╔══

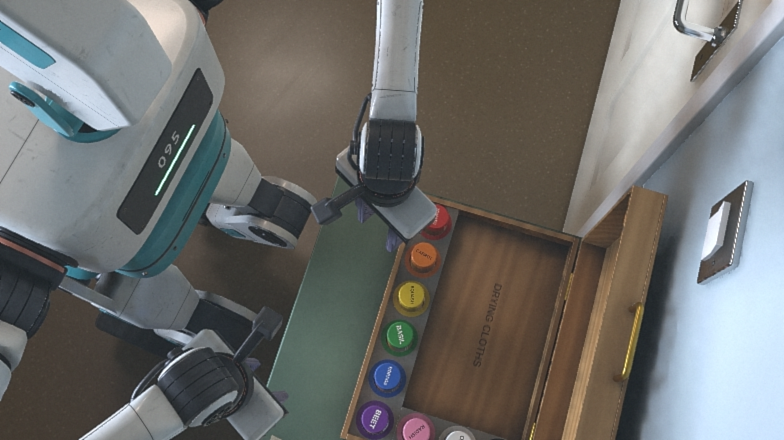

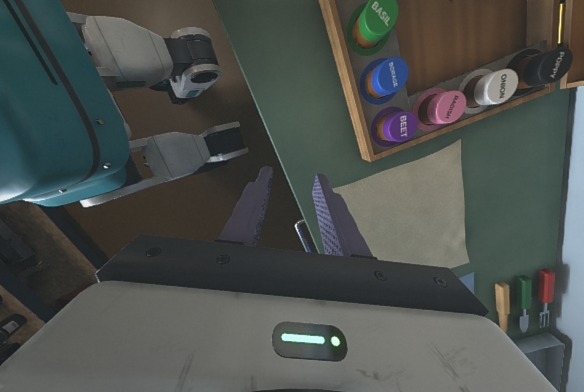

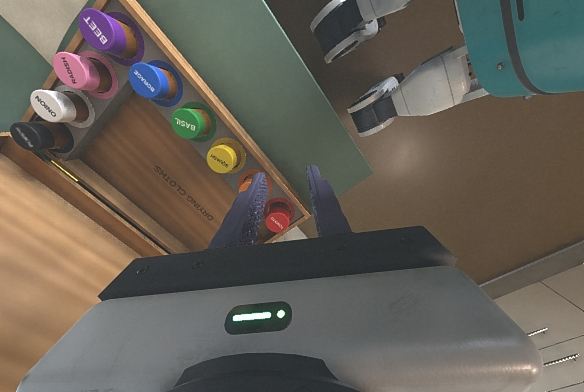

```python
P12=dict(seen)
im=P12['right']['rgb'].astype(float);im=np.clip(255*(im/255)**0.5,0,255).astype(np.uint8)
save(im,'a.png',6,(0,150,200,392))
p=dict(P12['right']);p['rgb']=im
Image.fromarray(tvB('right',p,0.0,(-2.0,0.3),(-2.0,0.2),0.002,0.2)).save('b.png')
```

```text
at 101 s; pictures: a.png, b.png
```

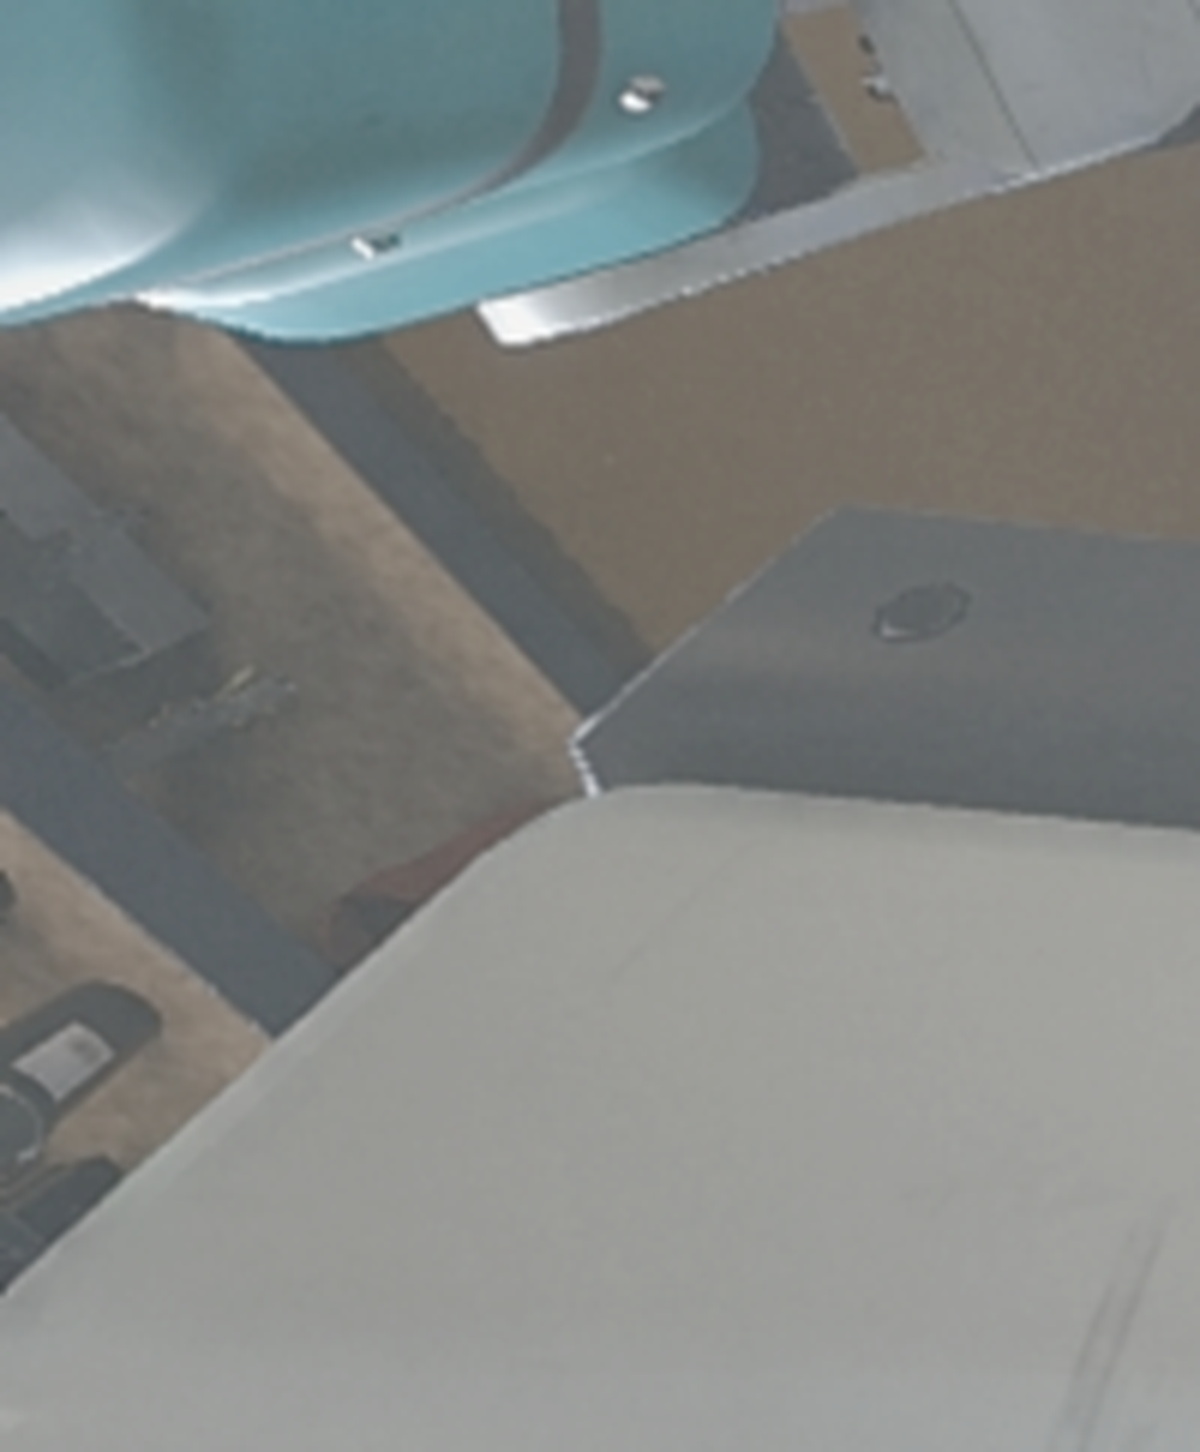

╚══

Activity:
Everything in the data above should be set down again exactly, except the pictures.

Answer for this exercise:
```python
P12=dict(seen)
im=P12['right']['rgb'].astype(float);im=np.clip(255*(im/255)**0.5,0,255).astype(np.uint8)
save(im,'a.png',6,(0,150,200,392))
p=dict(P12['right']);p['rgb']=im
Image.fromarray(tvB('right',p,0.0,(-2.0,0.3),(-2.0,0.2),0.002,0.2)).save('b.png')
```

```text
at 101 s; pictures: a.png, b.png
```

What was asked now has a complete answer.